The current plugin stack is documented in the Arrowhead setup notes. It includes core navigation and linking tools, cleanup utilities, Quick Switcher++, media transcript helpers, and my own Metrics plugin for structured records.
Development log
- April 2025 records an early note-search idea that might become either an Obsidian plugin or a native app.
- June 2025 covers the first useful MCP server version working with Claude and the Obsidian vault.
- July 2025 notes the note-search work becoming Obsidian-compatible.
- August 2025 marks the pivot toward an Obsidian companion app.

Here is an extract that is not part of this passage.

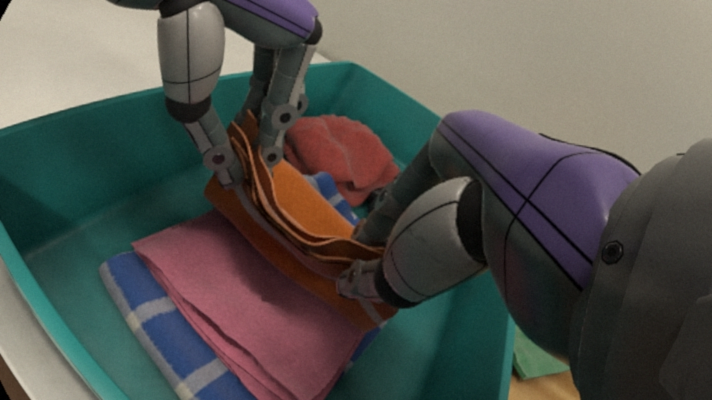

- September 2025 describes the combination of Claude Code, Obsidian, and local vault tooling as a file-based note-taking system.
- October 2025 introduces Arrowhead CLI as an Obsidian-aware search and discovery layer.
- April 2026 collects the first public Obsidian plugins in this direction: Vault Tasks, Plaintext Task, and Metrics.
Where this is going
I am interested in Obsidian as a stable, local, human-scale surface for a broader plain-text workspace, but also as a kind of malleable software: an environment that can be reshaped through small plugins and command-line tools. The plugins here begin with my own needs first. The command-line tools do indexing, capture, naming, and data import around the same files; they also give AI agents running through harnesses like Codex or Claude Code a practical way to read and manipulate the corpus. Together they form a system where notes, tasks, metrics, transcripts, and paper scans can stay in one inspectable corpus without depending on a single app to understand everything.